= Cross-device tracking =

Tracking of users between different devices

Cross-device tracking is technology that enables the tracking of users across multiple devices such as smartphones, television sets, smart TVs, and personal computers.

Cross-device tracking is a technique in which technology companies and advertisers deploy trackers, often in the form of unique identifiers, cookies, or ultrasonic signals, to generate a profile of users across multiple devices. Cross-device tracking can use audio beacons, or inaudible sounds, emitted by one device and recognized through the microphone of the other device.

This form of tracking is used primarily by technology companies and advertisers who use this information to piece together a cohesive profile of the user. These profiles inform and predict the type of advertisements the user receives.

==Background==
Online tracking can be performed in many ways. One historical method used website sign-ins to associate activity with an account. This is a form of deterministic cross-device tracking, in which the user's devices are associated with their account credentials, such as their email or username. While the user is logged in, the company can access a history of websites visited and ads the user interacted with across computers and mobile devices.

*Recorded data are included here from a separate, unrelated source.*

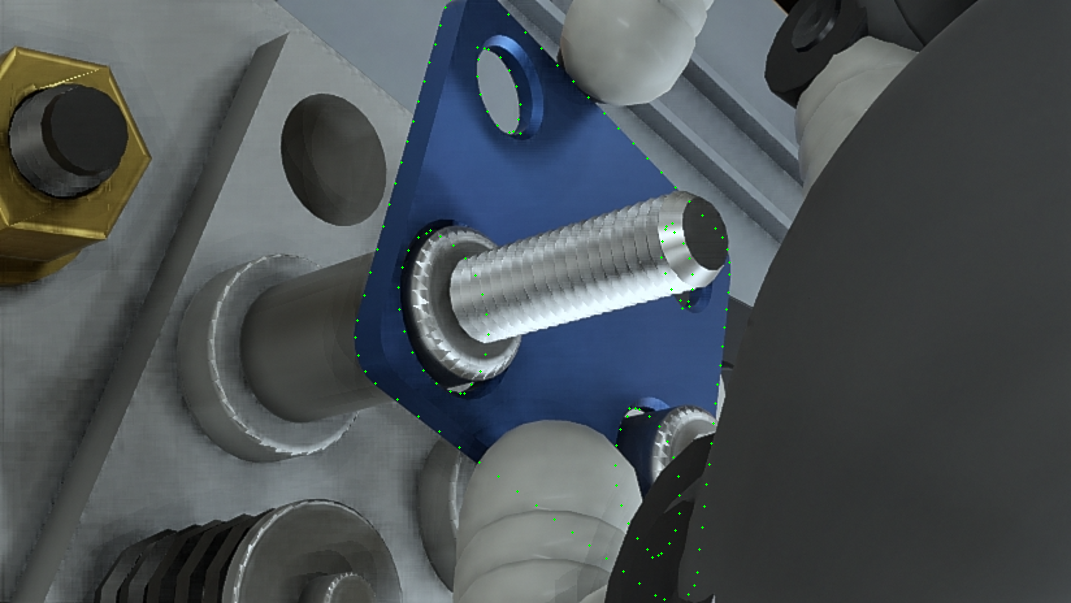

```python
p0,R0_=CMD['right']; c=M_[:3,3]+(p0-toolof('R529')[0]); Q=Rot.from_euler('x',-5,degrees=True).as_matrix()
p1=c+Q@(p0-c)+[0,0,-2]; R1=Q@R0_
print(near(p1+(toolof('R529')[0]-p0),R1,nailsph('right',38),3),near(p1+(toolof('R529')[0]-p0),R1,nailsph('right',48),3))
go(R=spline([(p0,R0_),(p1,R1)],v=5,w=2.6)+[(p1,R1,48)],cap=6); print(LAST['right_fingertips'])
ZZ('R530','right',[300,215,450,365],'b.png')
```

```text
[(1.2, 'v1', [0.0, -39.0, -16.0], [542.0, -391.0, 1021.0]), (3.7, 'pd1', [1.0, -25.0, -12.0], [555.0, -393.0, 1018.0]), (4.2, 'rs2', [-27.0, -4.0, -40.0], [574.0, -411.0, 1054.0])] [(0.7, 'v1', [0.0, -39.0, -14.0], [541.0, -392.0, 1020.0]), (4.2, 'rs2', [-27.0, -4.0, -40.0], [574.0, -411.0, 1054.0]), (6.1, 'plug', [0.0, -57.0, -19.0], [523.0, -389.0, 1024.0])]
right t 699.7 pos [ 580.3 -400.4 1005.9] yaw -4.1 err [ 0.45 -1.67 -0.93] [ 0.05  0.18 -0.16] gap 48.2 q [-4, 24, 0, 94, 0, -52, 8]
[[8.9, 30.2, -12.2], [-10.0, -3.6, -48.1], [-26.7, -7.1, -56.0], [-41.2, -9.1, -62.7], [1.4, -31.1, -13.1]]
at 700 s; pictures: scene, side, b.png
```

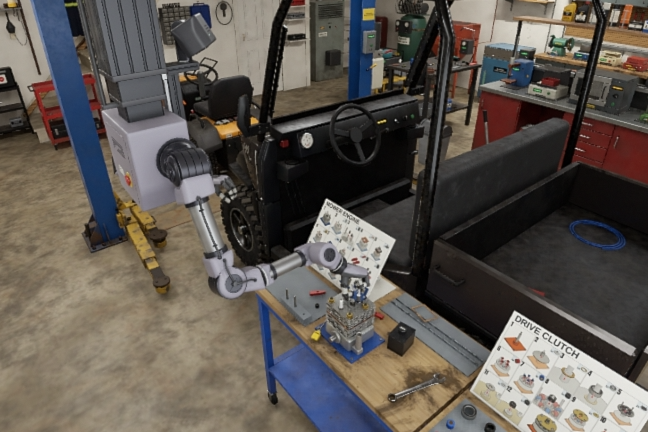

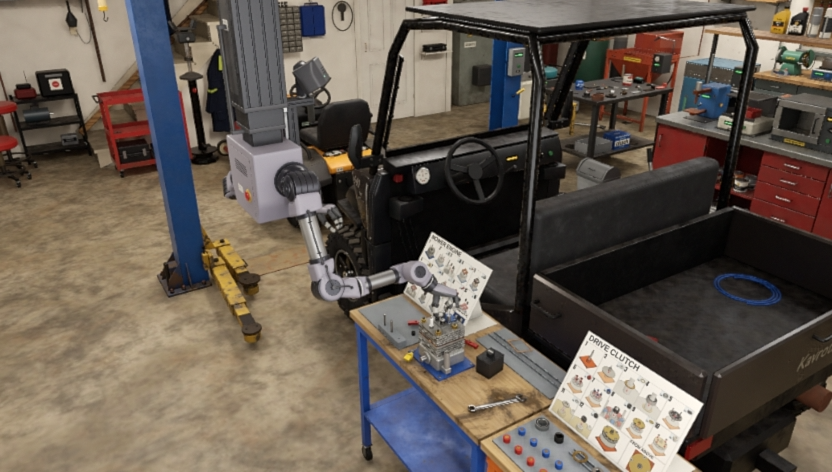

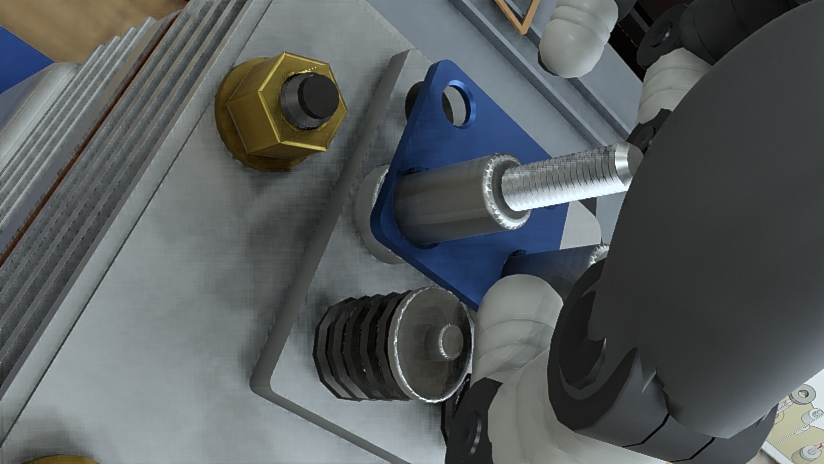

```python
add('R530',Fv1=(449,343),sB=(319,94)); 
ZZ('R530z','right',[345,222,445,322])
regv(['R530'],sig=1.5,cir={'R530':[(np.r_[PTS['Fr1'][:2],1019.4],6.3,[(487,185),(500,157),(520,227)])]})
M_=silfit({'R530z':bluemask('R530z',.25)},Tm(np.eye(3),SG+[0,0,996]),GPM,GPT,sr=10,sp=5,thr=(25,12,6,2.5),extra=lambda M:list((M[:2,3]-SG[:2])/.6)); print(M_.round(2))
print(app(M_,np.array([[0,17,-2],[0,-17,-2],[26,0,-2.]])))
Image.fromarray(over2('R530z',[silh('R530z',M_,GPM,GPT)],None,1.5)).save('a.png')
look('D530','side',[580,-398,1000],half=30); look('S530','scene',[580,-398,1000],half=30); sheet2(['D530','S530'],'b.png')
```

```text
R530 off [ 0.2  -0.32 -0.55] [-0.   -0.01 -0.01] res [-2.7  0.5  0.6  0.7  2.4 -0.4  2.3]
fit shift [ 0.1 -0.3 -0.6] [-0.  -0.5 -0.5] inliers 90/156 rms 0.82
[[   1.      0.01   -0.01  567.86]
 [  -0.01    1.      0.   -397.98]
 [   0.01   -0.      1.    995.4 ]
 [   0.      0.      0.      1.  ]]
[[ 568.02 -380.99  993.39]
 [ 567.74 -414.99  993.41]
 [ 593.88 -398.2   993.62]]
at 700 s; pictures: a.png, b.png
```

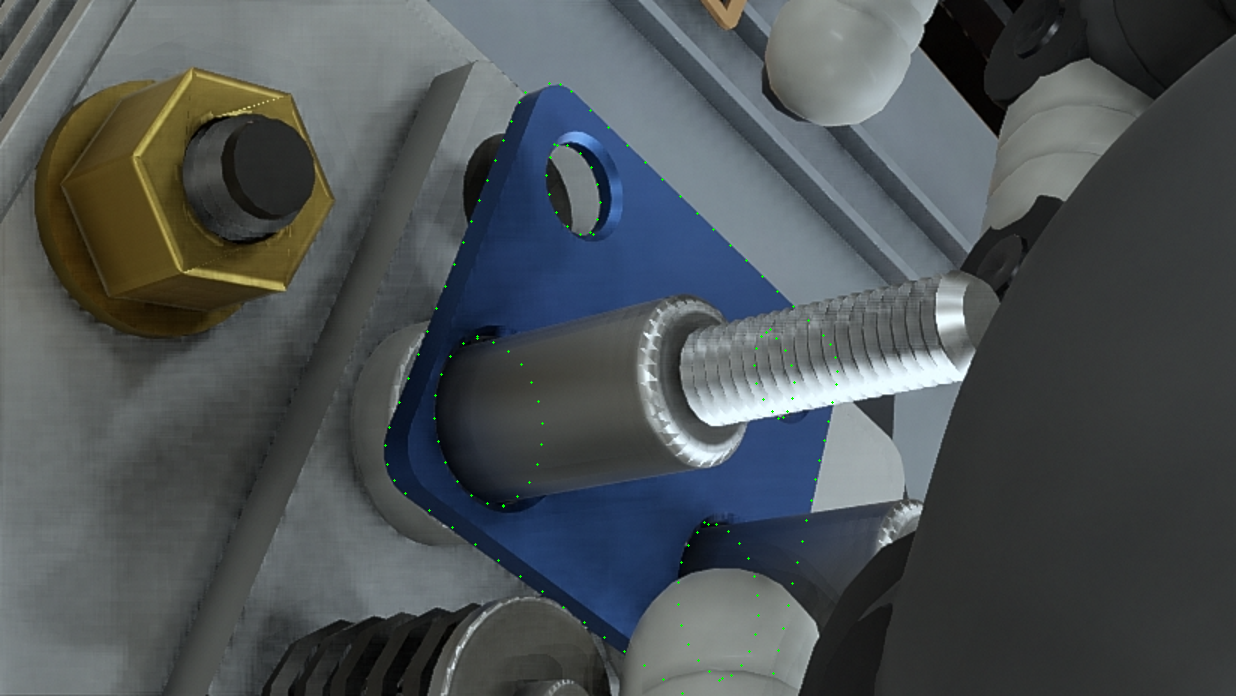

Cookies were later deployed by advertisers, providing each user with a unique identifier in the user's browser so that the user's preferences could be monitored. This unique identifier informs the placement of relevant, targeted ads the user may receive. Cookies were also used by companies to improve the user experience, enabling users to resume activity on websites. However, as users began using multiple devices—up to around five—advertisers had difficulty tracking, managing, and consolidating this data across multiple devices as the cookie-based model suggested that each device—whether a phone, computer, or tablet—was a different person.

Other technologies such as supercookies, which stay on computers long after the user deletes their cookies, and web beacons, which are unique images from a URL, are also used by trackers and advertisers to gain increased insight into users' behavior. However, advertisers were still limited in that only one device was able to be tracked and associated with a user.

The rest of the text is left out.